L'équipe a entrepris la tache herculéenne de reconstituer l'histoire d'une centaine de galaxies
lointaines observées à la fois par le télescope spatial Hubble et le spectrographe GIRAFFE au
VLT. Des premiers résultats ont été obtenus pour trois d'entre elles et ils délivrent déjà des
informations inédites sur la manière dont ces objets se sont formés puis ont évolués.
Dans la première de ces galaxies, GIRAFFE a détecté une région remplie de gaz chaud ionisé,
c'est-à-dire composé d'atomes auxquels un ou deux électrons ont été arrachés, ce qui est
habituellement dû à la présence d'étoiles jeunes et chaudes dans le voisinage. En revanche,
contre toute attente, après avoir observé la même région du ciel pendant plus de onze jours, le
télescope Hubble n'a pu détecter aucune étoile dans cette région ! La comparaison avec des
simulations numériques suggère que l'explication pourrait venir d’une collision préalable entre
deux galaxies spirales riches en gaz. Les chocs produits sont capables de ioniser le gaz, le
rendant trop chaud pour former des étoiles. La galaxie observée aujourd’hui serait le résultat
de cette rencontre.
Dans la deuxième galaxie, les astronomes ont détecté une région centrale de couleur bleue
enfouie dans un disque beaucoup plus rouge, presque complètement cachée par la poussière
absorbante. Des modèles indiquent que le gaz et les étoiles de cette région bleue tombent
rapidement en spirale vers le centre. Ce serait le premier exemple connu d'un disque de galaxie
qui se reconstruit à la suite d'une fusion "majeure" entre deux galaxies de masse similaire (4).

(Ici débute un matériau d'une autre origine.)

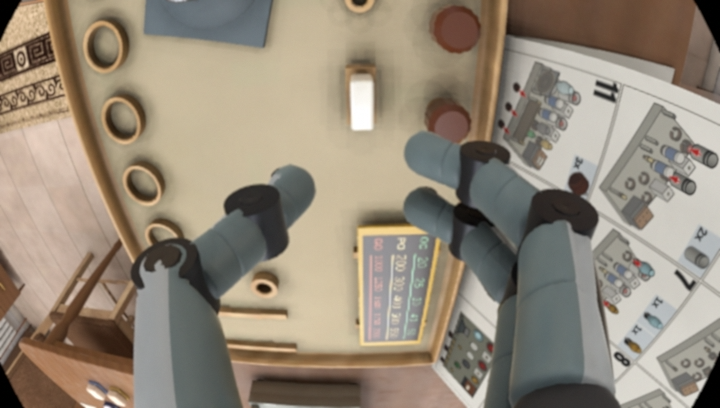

Enfin, dans la troisième galaxie, les astronomes ont identifié une structure centrale très
inhabituelle, constituée d'une barre extrêmement bleue composée d'étoiles particulièrement
jeunes et massives, ce qui est très rare parmi les galaxies proches. En comparant à nouveau
avec des simulations, les astronomes ont trouvé que les propriétés de cet objet étaient bien
reproduites par une collision entre deux galaxies de masses distinctes.
La combinaison unique du télescope spatial Hubble et de GIRAFFE au VLT rend désormais
possible de décrire finement les galaxies distantes et de parvenir ainsi à un consensus sur le
rôle crucial que les collisions ont pu jouer dans la formation de ces objets. C'est parce qu'ils ont
accès aux mouvements du gaz -la troisième dimension fournie par le spectrographe GIRAFFE-
que les astronomes sont capables de retrouver la masse et les orbites des objets préexistants :
leurs progéniteurs. Les astronomes sont actuellement en train d'étendre leur analyse à
l'ensemble de l'échantillon observé. L'étape suivante sera de comparer les résultats complets
avec les caractéristiques mesurées des galaxies proches et de construire ainsi une vision
véritablement cohérente de l'évolution des galaxies au cours des 6 derniers milliards d'années,
presque la moitié de l'âge de l'Univers.